Viviendo y aprendiendo.

Hay momentos en la vida, bien lo saben ustedes, en que un hombre hace lo que tiene que hacer. Y a lo hecho, pues no hay otro remedio, se saca pecho. Decían los viejos de mi lugar, y quizá los del suyo, que en tiempos en que las patatas se freían con agua todo niño, aunque el ejemplar fuese feo, traía un pan, por lo menos, bajo el sobaco. El hecho, pues, del alumbramiento de un niño, un varón, un estirado machito era motivo de celebración fastuosa. De opípara comida. De hondo y marcado regocijo.

Comprenderán entonces ustedes que mi padre, criado en inveteradas costumbres, buscase con ahínco, y quizá algún otro elemento, un niño. Lo buscó a la primera, pero el hombre tuvo una vivaracha chiquilla. Lo intentó a la segunda, pero los patucos que la criaturilla calzaba, de un tono rosáceo se avizoraban. Sin embargo mi padre, un hombre ciertamente obstinado, porfió en su empeño y a la tercera, como el dicho reza, fue la vencida. Luego vendría una cuarta, que fue cuarto, y entre risas, a las visitas, mis padres presumirían de dos parejitas.

Fíjense lo contento que se vería mi padre con tanta mano de obra, en potencia, por supuesto, gratuita. Sobre todo por parte de los dos mozos de la casa. Porque las labores del pueblo, sépanlo ustedes y no se fatiguen, pesan. Vaya si pesan. Pero, o tempora, o mores. No contaba mi padre con la evolución, por otra parte ineluctable, de los tiempos.

Durante muchos años, en mi modesta condición de músico, hallé una disculpa perfecta. Pues no saben ustedes lo que cuesta mantener unas manos de pianista como Dios manda: finas, suaves, delicadas, sensibles, hechas para acariciar mininos y mininas. De este modo, más o menos, se lo exponía a mi padre y, aunque en el fondo sabía que yo era físicamente un vago, pienso que lo comprendía. O eso decía. Posteriormente mi hermano, a falta de mejor disculpa, me ponía a mí como ejemplo. Imagínense el resultado: juventud divino tesoro, aunque al agua no den un palo.

En cualquier caso, toda esta dinámica participativa cambió el otro día. Como uno se ufana de probar de todo en la vida, se entiende que de todo lo que me dejan, me ofrecí voluntario para ver como era eso que llamaban trabajar en el pueblo.

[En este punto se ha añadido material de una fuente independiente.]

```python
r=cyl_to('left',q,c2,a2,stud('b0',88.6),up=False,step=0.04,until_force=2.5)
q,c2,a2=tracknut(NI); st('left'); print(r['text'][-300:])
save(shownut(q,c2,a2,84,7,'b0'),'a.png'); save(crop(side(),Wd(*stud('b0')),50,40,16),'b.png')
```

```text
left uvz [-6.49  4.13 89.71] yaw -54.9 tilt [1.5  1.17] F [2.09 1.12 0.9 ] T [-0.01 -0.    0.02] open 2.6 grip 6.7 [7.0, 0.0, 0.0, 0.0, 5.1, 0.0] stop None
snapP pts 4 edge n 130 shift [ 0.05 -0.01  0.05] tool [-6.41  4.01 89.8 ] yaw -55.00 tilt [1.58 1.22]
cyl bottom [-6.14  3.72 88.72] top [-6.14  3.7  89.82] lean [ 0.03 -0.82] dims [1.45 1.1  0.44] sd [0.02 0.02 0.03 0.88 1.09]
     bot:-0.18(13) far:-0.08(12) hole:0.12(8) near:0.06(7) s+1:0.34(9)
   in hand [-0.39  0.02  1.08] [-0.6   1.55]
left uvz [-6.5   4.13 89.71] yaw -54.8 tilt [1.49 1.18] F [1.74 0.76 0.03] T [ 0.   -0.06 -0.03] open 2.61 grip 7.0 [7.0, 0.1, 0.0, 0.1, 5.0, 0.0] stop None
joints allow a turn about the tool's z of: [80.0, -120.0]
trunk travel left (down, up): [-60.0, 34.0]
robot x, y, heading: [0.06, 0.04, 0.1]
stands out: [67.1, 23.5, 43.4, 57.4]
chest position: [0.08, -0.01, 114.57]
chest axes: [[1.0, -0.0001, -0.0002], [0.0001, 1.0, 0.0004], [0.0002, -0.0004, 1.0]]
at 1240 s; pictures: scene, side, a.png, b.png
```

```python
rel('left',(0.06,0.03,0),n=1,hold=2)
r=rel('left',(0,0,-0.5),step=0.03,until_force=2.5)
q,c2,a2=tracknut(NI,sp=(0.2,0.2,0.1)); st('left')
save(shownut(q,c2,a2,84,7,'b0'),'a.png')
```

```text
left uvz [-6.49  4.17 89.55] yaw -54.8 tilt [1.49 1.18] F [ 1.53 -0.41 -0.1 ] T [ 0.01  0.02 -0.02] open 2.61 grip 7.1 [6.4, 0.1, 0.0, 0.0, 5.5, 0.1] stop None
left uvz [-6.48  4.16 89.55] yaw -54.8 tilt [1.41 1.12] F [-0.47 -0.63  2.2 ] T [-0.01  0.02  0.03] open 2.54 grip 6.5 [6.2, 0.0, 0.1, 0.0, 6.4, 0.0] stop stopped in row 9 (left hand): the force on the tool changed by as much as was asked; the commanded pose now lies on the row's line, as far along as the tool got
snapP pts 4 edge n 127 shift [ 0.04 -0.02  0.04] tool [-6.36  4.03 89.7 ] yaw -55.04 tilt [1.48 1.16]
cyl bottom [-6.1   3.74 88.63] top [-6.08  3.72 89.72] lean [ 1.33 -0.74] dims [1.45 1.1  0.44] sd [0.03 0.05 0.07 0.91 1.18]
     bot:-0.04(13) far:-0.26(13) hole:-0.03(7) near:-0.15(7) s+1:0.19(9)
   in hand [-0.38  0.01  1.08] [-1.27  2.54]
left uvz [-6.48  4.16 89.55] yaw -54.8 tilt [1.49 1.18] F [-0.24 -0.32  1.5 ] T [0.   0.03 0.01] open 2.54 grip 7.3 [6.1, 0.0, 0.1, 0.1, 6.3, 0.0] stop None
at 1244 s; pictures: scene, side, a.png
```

Dicen que todo el mundo tiene un reloj biológico mecánicamente aproximado, pero el de mi padre es realmente extraordinario. Antes de irme a la cama, a soñar con mujeres puras y castas, me avisó de que a las ocho en punto me quería en pie. Y mucho antes de que el despertador sonase, esto es, media hora antes, ya sentía a mi padre bullir inquieto por la casa. Como si de un alma en pena se tratase. Tal era su desasosiego, que tuvo a bien avisarme de que fuese espabilando. Como tengo por buena costumbre levantarme, normalmente, casi tres horas después, pensé que todo era un sueño y volví de donde había venido. Llegadas las ocho, viendo mi padre que no me levantaba y acudiendo tan raudo como preocupado a mi habitación, encendió luces, levantó persianas y dio voces, y todo simultáneamente; cerciorándose, instantáneamente, de mi buen aspecto, dijo: levantese usted.

Esta necesidad, casi fisiológica, de experimentación me había llegado meses atrás, durante las pasadas navidades, mientras leía el nuevo best seller de Noah Gordon, La bodega. Hablaba el autor con tanto encanto de la labranza, la tierra y la vida de campo que en su momento entraban unas ganas terribles de trabajar en el mismo, aun sin pararse a pensar que quizá el autor no había probado la experiencia personalmente en toda su vida.

A la cita laboral, además de mi padre y un servidor, acudió mi madre. La finalidad no era otra que allanar un pedazo de terreno para sembrar césped. Todo hombre guarda en su imaginación pedazos de su futuro probable, con lo que antes de empuñar los aperos y enfundarme en ropa de faena, mi mente, quizá demasiado adelantada, ya vislumbraba bajo los manzanos sendas hamacas, en el centro un bonito cenador para disfrutar de esa brisa ligera que inunda el campo en el ocaso de las tardes de estío, e incluso una pequeña fuente de piedra que alegrara con su monótono chasquido la quietud sin par del paraje.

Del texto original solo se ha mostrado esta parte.